4. Healthy lifestyle habits

  • Stop smoking. It’s never too late to quit smoking. Quitting now greatly reduces your cancer and cardiovascular risk, not to mention will significantly improve your quality of life.
  • Get adequate sleep. Getting 7 to 8 hours of sleep each night can help reduce your risk of getting sick, maintain a healthy weight, reduce stress and improve mood, think more clearly, and reduce your risk of diseases like heart disease and diabetes.
  • Reduce alcohol intake. While moderate alcohol intake may have some health benefits (i.e. reduced heart disease, stroke, diabetes risk), excessive intake can negate these benefits and increase your risk of certain types of cancers, heart disease, stroke, liver disease, as well as worsen your mental health.
  • Reduce and control mental/emotional stress. Managing your stress levels on a regular basis contributes to better overall physical and mental/emotional health. You will feel more relaxed, less tense, in a better mood, less likely to get sick, sleep better, and be more likely to maintain a healthy body weight.

5. Health marketing: how to protect yourself

I’m not against selling to make an ethical buck, but after three decades in the health field, I can tell you that approximately 90% or more of the so-called “health” products on the market are rip-offs and exist only to make money for the promoter. They appear and reappear over and over again, with no net benefit to public health.

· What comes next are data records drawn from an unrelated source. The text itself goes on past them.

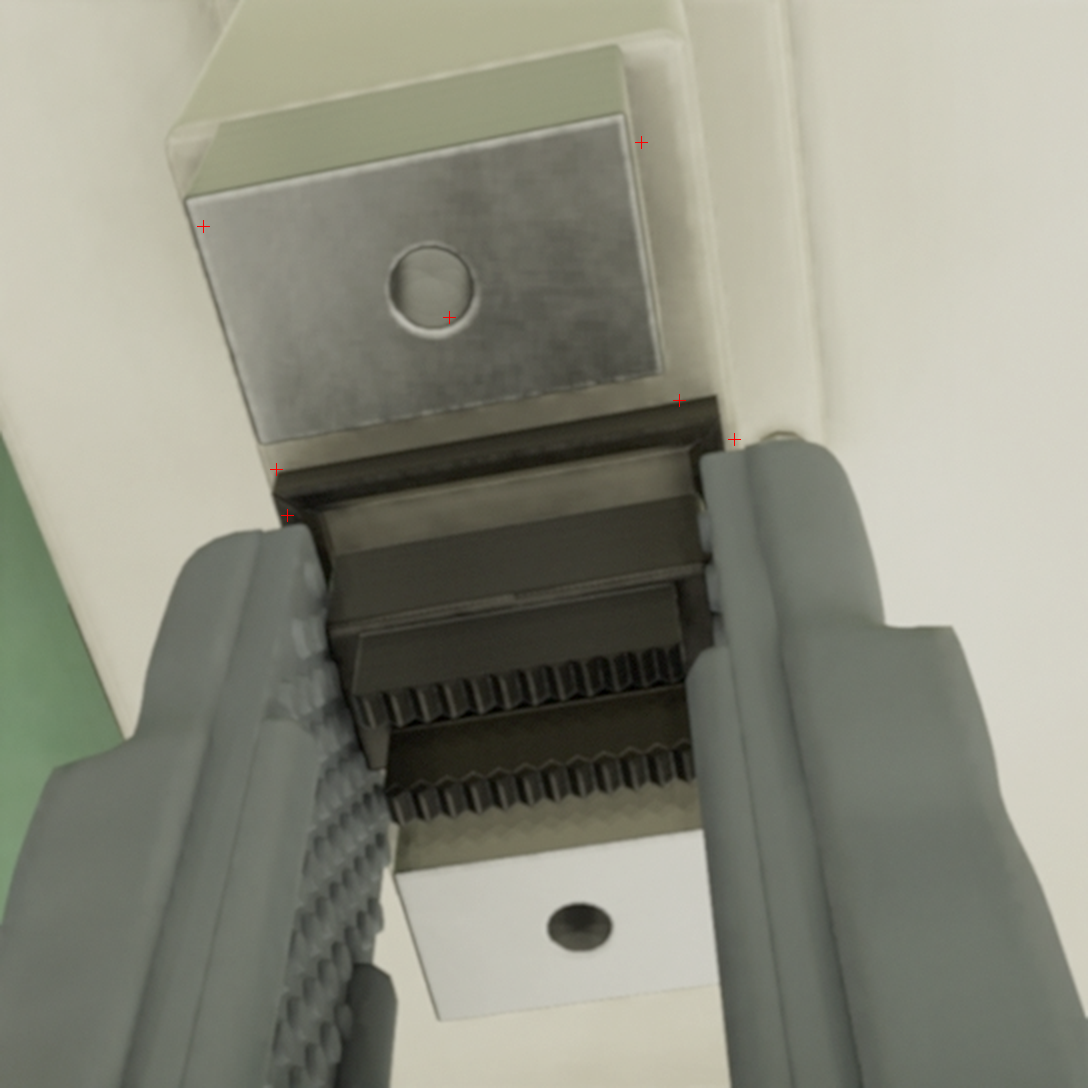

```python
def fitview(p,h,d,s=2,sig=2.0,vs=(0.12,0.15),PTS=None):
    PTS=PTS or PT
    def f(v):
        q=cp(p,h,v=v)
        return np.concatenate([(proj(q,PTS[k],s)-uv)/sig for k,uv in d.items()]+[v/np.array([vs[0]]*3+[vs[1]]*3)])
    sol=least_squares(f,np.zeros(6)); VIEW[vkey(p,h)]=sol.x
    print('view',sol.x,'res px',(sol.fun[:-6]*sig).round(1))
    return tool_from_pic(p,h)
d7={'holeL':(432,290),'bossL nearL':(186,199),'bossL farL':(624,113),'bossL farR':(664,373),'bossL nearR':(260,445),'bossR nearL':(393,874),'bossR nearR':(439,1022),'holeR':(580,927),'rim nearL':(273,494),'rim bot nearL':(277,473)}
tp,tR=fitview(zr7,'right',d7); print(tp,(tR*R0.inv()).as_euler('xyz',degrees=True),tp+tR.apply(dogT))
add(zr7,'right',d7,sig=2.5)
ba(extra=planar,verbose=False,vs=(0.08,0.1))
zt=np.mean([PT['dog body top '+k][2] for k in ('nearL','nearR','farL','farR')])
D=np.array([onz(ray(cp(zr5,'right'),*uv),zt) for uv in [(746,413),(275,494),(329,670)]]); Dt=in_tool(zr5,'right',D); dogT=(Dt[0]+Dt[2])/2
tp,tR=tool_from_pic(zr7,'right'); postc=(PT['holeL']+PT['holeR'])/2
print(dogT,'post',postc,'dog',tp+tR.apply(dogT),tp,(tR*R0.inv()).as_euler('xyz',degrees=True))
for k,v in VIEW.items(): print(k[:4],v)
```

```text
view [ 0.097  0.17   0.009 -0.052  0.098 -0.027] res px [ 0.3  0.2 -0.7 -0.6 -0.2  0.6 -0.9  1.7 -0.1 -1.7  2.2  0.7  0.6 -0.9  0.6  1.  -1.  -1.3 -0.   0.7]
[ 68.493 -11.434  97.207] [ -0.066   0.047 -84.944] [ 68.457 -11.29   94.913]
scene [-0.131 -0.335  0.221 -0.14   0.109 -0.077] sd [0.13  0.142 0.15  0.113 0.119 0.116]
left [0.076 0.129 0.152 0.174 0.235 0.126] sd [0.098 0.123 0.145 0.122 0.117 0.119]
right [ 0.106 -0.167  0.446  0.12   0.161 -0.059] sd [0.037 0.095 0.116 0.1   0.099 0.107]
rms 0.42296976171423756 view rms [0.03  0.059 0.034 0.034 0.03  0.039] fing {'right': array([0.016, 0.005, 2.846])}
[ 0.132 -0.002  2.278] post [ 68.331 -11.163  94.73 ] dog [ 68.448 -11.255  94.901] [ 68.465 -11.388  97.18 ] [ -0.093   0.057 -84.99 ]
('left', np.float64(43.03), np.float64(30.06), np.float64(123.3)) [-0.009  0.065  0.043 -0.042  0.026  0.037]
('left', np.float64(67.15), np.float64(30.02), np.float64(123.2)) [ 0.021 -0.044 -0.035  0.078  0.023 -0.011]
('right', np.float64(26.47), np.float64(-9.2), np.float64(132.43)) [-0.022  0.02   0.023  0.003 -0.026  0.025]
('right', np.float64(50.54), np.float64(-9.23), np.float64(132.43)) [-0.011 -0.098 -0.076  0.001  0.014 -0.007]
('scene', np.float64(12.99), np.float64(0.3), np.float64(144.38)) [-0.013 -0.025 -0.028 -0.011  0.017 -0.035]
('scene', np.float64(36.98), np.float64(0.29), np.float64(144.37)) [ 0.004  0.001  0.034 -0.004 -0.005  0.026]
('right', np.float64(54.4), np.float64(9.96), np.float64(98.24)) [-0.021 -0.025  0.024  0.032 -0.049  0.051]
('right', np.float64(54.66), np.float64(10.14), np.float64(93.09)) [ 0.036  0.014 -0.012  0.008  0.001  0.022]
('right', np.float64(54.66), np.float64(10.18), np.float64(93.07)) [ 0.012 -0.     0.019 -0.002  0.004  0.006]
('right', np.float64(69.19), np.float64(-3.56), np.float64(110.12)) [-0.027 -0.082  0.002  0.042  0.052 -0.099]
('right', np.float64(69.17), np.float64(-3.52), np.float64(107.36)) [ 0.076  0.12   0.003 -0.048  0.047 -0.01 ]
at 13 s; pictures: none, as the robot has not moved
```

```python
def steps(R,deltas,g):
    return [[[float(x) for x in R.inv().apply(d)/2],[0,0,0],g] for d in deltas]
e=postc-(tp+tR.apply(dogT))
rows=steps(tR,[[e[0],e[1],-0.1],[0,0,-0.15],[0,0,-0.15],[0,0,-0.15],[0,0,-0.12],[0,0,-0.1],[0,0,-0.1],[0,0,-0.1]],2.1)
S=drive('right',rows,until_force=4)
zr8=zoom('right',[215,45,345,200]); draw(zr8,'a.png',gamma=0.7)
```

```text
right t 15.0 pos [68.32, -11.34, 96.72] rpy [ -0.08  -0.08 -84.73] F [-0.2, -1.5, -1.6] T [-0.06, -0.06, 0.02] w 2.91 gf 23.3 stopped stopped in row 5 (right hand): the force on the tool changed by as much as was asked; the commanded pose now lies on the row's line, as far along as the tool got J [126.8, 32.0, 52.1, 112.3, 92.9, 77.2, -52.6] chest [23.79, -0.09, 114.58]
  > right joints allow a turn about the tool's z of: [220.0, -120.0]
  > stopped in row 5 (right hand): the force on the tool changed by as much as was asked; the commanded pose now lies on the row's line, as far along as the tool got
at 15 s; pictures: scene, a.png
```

  • Be skeptical of ALL health marketing. Proceed with extreme caution.
  • Health marketing is meant to do one thing: sell you products, NOT educate you.
  • Heath marketing sells you shit you don’t really need (i.e., detoxes, “fat burner” pills, “miracle” diets, etc).
  • Health marketing highlights and hammers on your physical and emotional insecurities and then offers you “the cure” (which often does not work).
  • Health marketing relies on testimonials, many of which are fake (not real) or deceptive (were influenced by a cash incentive).
  • “Influencers” are usually paid to say a product works (spoiler alert: it doesn’t).
  • Health marketing relies on bogus hyperbole and jargon such as “revolutionary” and “clinically proven.” Translation: neither revolutionary nor proven.
  • Because a health fad is popular does not mean it “works.” Popularity should not be considered “evidence.”
  • Avoid multi-level marketing health products. They have a long history of selling underwhelming, if not useless, products at exorbitantly high prices, using false, misleading, and deceptive marketing tactics.